The costs of hosting the Olympics have skyrocketed, while the economic benefits are far from clear. The 2024 Paris Olympics could be a test of whether reforms to the process have made hosting a better deal.
Workers install Olympic rings on the Eiffel Tower ahead of the 2024 Paris games.
Workers install Olympic rings on the Eiffel Tower ahead of the 2024 Paris games. Joel Saget/AFP/Getty Images
Summary
  • The massive costs and dubious benefits associated with hosting the Olympic Games have led to criticisms about the process for selecting a host city.
  • Many economists have called for reforms to the process, including reducing the cost of bidding and encouraging cities to develop more sustainable development strategies.

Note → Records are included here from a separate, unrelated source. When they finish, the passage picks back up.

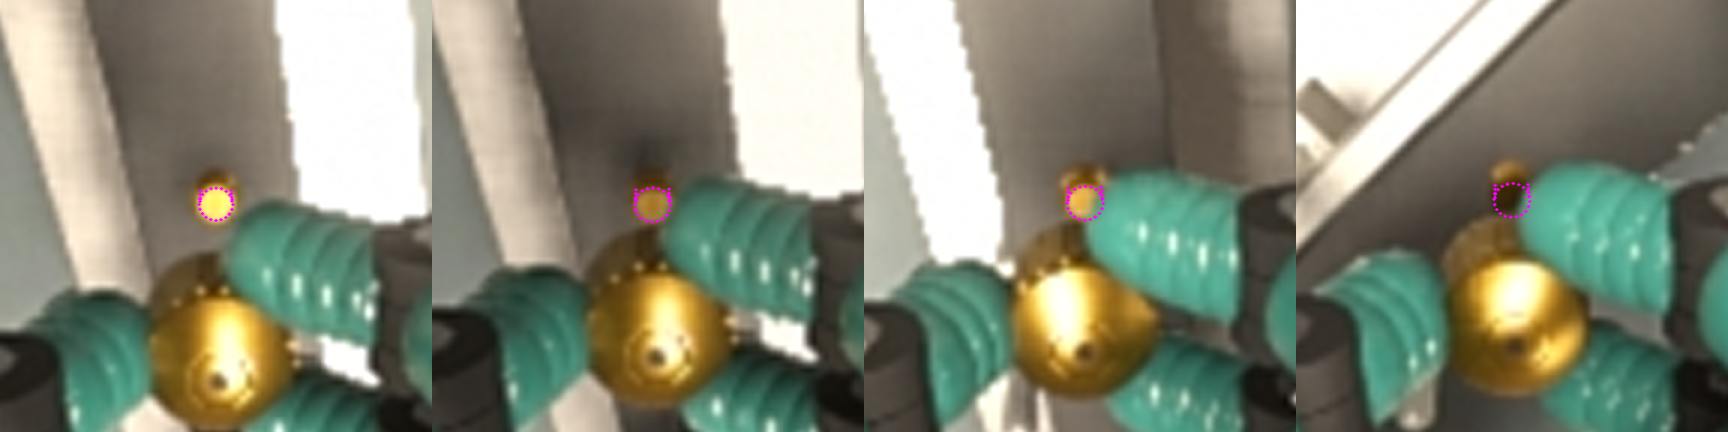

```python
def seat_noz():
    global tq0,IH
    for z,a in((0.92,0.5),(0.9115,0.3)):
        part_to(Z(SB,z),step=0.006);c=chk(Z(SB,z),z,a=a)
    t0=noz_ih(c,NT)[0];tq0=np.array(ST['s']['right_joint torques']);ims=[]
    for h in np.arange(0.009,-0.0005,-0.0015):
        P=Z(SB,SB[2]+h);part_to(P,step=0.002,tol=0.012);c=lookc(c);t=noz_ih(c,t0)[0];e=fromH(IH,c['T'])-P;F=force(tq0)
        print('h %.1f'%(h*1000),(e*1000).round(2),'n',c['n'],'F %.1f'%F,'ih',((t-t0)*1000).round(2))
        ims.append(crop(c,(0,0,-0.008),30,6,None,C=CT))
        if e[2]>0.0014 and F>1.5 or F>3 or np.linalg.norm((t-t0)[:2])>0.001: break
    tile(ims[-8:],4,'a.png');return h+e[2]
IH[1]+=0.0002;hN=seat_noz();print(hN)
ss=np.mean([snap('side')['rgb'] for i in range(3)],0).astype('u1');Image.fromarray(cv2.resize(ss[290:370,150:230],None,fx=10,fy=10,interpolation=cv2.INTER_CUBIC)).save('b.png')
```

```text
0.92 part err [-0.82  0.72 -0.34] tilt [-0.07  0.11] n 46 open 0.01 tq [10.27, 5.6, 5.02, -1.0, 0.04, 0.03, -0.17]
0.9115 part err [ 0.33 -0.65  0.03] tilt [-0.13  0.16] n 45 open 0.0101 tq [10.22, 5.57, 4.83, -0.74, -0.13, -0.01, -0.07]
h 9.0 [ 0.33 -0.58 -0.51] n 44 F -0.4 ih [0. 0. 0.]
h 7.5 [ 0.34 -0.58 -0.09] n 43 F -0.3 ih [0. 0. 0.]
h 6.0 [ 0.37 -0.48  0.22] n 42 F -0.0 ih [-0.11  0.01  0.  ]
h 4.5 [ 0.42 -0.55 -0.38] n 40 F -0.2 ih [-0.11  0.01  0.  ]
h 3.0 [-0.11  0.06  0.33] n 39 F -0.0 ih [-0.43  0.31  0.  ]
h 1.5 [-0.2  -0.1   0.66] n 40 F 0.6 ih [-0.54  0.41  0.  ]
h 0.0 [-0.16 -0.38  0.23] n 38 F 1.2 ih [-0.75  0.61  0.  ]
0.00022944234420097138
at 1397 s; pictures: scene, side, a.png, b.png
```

  • Organizers of the 2024 Paris Olympics are hoping to break the streak of financial strain that past games have left on host cities.

Introduction

The Olympics have evolved dramatically since the first modern games were held in 1896. In the second half of the twentieth century, both the costs of hosting and the revenue produced by the spectacle grew rapidly, sparking controversy over the burdens host countries shouldered. A growing number of economists argue that the benefits of hosting the games are at best exaggerated and at worst nonexistent, leaving many host countries with large debts and maintenance liabilities. These analysts suggest that Olympic committees reform the bidding and selection process to incentivize realistic budget planning, increase transparency, and promote sustainable investments that serve the public interest. Still, the International Olympic Committee (IOC) and its supporters contend that hosting can raise a city’s global profile and generate economic benefits through tourism and investments in infrastructure.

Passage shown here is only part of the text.